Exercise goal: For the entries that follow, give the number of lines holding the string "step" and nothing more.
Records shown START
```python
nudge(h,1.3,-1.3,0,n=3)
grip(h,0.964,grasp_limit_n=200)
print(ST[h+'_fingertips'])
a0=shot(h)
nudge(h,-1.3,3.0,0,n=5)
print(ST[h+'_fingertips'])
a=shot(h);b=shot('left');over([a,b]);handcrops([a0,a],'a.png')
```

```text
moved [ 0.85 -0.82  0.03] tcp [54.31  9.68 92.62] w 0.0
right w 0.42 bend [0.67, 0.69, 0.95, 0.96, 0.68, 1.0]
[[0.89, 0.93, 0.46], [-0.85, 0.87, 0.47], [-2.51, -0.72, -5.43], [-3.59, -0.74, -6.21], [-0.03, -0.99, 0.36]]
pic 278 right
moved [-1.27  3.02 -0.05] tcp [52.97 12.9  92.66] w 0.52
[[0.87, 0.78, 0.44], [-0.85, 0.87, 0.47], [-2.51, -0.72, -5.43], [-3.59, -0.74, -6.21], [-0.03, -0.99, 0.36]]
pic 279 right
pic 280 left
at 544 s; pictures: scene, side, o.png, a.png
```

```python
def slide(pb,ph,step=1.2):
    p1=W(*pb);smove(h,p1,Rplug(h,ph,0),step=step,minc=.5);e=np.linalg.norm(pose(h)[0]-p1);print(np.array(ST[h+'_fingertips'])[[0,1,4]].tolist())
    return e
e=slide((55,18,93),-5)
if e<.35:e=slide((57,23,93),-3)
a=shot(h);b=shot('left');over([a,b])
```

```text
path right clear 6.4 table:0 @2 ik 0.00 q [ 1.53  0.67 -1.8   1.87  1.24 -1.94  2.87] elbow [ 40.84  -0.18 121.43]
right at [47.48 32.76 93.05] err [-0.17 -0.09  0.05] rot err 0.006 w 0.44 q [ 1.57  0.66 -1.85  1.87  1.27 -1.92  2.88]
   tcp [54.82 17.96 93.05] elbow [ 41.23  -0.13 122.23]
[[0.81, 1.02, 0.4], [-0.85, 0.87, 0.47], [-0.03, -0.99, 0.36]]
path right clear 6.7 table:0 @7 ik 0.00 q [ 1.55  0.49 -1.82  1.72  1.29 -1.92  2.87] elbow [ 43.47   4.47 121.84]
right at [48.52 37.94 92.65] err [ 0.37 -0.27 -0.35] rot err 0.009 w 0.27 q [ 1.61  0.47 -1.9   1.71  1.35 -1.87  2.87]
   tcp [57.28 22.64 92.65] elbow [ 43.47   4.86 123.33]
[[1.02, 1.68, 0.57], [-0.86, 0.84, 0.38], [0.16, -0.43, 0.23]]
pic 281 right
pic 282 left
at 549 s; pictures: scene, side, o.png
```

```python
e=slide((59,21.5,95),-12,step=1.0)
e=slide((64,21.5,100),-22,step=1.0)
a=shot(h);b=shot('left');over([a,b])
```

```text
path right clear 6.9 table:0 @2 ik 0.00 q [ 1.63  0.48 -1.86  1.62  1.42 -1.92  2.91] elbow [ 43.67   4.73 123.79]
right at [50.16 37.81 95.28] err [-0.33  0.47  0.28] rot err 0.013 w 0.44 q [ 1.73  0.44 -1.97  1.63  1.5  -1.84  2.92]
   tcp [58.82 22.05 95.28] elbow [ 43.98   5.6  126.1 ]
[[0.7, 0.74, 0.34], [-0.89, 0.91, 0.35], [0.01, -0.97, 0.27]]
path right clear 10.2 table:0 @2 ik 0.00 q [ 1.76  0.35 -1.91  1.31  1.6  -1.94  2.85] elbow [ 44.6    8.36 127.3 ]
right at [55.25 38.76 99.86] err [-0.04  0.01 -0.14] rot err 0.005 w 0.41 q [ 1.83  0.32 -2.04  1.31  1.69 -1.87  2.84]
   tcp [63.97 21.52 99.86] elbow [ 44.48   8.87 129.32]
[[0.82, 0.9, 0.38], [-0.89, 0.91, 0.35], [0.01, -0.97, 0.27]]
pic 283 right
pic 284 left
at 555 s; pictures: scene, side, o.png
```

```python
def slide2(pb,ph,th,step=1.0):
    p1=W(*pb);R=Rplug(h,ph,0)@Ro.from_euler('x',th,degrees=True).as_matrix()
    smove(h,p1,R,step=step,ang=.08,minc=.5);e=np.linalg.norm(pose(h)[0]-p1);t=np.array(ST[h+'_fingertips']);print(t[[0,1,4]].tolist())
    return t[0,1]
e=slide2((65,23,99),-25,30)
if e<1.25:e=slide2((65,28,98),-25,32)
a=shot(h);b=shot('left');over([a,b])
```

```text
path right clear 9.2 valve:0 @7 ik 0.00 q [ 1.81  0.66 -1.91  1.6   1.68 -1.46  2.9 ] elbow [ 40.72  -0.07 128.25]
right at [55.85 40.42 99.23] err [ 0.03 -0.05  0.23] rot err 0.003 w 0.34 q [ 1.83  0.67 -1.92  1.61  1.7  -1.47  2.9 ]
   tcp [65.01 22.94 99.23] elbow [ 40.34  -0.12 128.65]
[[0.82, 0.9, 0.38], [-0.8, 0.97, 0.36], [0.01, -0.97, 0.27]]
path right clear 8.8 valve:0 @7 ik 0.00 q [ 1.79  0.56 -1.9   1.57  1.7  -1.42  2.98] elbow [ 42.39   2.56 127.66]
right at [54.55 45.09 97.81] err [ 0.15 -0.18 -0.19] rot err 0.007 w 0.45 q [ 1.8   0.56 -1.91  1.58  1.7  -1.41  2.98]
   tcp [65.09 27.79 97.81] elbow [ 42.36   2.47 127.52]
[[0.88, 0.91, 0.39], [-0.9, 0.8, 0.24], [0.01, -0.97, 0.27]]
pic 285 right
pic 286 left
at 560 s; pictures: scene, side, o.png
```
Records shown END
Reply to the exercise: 6